People might be confusing milk allergy with milk intolerance

Others might not realize that a milk allergy is different from a milk intolerance. Milk intolerances are extremely common; they cause digestive symptoms when someone consumes milk, but they don’t involve the immune system. Milk intolerances are not life-threatening. But milk allergies involve the immune system, and have the potential to cause life-threatening symptoms. 

 

 

Allergies as a whole are on the rise

Milk allergies aren’t the only allergy increasing in prevalence. As a whole, food allergies have been on the rise over the past two decades. And as food allergies rise, so does the potential for hospitalizations related to severe reactions. 
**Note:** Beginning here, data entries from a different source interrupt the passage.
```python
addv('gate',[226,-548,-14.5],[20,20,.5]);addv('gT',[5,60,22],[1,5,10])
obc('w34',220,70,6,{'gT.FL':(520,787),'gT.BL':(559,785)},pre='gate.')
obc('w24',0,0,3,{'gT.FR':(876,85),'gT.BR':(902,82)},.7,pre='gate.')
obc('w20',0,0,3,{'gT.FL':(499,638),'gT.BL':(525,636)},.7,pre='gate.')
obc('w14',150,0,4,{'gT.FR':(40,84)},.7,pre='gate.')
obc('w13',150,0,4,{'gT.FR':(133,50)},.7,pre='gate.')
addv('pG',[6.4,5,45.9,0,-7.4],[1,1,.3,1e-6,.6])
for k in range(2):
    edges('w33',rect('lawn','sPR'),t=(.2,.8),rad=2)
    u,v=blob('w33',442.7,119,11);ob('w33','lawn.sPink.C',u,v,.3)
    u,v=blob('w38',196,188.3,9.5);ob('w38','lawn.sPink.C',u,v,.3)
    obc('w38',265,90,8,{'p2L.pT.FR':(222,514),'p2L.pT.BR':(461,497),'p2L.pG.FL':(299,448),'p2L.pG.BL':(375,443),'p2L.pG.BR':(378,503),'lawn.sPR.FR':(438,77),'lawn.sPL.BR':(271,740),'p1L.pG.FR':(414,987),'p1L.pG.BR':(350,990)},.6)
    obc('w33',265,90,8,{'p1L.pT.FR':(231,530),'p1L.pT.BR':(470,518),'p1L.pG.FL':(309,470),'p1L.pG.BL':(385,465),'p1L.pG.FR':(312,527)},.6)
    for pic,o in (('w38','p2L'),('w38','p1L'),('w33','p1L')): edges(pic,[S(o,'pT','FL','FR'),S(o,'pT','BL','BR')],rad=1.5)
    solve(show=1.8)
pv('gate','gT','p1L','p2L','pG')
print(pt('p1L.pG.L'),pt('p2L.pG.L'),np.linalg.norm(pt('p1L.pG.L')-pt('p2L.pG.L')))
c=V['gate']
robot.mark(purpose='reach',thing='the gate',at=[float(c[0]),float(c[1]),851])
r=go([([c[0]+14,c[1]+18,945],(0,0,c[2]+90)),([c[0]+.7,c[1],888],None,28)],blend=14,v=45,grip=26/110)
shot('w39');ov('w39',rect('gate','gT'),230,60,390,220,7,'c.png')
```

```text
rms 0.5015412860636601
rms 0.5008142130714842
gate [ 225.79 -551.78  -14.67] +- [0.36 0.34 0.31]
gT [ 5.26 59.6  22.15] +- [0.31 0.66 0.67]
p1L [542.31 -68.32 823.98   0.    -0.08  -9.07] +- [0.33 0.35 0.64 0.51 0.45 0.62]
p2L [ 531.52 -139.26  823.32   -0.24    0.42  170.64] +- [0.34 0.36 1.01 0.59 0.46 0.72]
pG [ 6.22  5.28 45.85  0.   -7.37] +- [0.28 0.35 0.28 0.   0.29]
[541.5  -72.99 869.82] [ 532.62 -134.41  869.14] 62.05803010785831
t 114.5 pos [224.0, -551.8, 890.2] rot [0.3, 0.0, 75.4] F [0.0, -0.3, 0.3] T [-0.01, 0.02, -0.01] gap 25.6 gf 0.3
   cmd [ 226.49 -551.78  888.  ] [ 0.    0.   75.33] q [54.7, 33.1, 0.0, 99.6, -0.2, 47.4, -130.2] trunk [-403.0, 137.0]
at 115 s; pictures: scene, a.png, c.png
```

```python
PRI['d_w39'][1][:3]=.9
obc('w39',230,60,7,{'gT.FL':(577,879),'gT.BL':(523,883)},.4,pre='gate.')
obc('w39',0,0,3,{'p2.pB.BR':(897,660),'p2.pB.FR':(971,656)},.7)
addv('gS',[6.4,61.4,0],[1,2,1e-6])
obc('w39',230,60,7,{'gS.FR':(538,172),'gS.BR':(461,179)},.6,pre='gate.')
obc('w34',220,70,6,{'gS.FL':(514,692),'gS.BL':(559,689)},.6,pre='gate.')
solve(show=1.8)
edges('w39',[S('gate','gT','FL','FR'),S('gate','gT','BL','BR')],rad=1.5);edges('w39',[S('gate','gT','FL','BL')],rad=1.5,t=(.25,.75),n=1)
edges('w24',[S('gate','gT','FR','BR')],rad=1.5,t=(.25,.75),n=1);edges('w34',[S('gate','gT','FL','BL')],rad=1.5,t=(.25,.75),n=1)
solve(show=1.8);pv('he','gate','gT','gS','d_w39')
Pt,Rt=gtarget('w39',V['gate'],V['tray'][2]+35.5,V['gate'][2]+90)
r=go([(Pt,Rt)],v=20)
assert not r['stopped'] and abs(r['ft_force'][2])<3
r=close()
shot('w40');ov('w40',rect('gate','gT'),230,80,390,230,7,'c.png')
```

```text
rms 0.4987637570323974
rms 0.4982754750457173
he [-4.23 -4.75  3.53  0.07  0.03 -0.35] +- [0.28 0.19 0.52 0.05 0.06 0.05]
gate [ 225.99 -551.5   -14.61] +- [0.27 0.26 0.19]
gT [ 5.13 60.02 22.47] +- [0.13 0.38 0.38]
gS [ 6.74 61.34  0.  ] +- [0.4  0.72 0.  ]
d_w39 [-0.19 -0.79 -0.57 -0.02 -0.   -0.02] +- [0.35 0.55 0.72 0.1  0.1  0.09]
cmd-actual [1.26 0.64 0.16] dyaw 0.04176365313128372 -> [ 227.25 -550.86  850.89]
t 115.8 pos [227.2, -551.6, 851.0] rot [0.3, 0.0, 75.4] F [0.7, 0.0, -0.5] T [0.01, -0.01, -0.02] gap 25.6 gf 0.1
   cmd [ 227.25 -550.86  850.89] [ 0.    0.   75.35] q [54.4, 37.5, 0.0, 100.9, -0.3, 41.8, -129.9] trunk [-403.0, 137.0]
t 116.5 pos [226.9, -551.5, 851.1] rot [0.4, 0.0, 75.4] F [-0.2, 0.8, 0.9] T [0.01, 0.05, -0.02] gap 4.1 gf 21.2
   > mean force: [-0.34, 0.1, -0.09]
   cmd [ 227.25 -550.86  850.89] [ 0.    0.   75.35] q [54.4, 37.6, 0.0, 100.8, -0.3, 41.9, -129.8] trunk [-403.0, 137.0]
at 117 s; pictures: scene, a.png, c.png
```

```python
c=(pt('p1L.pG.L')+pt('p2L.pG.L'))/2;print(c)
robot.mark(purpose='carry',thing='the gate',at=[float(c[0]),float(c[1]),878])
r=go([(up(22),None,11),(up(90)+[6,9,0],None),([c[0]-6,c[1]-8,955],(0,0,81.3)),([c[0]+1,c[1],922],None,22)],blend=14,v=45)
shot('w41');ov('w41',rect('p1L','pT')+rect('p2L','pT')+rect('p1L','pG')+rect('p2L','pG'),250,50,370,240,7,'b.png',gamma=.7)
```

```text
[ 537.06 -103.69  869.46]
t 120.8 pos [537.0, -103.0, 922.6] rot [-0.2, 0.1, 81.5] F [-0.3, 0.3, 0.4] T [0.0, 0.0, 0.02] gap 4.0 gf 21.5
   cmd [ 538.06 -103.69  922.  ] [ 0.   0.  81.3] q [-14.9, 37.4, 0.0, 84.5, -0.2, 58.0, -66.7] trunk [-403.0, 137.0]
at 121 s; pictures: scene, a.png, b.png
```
Why might food allergy prevalence be increasing? As Dr. Jonathan Spergel (Head of Allergy at Children’s Hospital of Philadelphia) shared with the Washington Post: “There are several strong theories to explain the uptick [in food allergies], but one stands out: In 2000, a small study suggested that if parents delayed the introduction of potentially allergenic foods, kids were less likely to develop those allergies. The guidance was wrong, with subsequent studies revealing the exact opposite: Early, careful introduction of these [potentially allergenic] foods lessens the risk of serious allergy.”

Milk allergies are wrongly thought of as a young child’s allergy

The tendency to associate milk allergy with younger children might be another major reason why so many severe milk allergy reactions are occurring in older children. People may not be aware that a milk allergy can cause such severe symptoms in older children and teens. So, again, they might not take a milk allergy as seriously as a peanut allergy. 

But any food could cause a severe allergic reaction --- and we now know that milk is an especially common cause of life-threatening reactions.  

The bottom line: The need for more food allergy awareness

More awareness of milk allergy’s severity is desperately needed, so when someone has a milk allergy, people will take the needed steps to protect them.

As Paul Turner, PhD, (Imperial College, London) shared with WebMD, "We need to get that information [about the severity of milk allergy] out to the public and businesses so they take the same level of care that they have with nuts, and when someone says they have milk allergy, they take it seriously."

Unfortunately, though, compared to peanut allergy families, not as many milk allergy families are taking one of the most vital precautions themselves --- having an epinephrine (Epi-pen) prescription ready to treat a severe reaction, in case one does occur. 

As Dr. Ruchi Gupta told  WebMD, “only 1 in 4 children with a milk allergy [in the food allergy prevalence survey of over 38,000] had a current prescription for an epinephrine autoinjector, compared with about 70% of children with peanut allergy.”

In addition, more food allergy awareness is needed as a whole, so people know to take any food allergy seriously, regardless of someone’s age.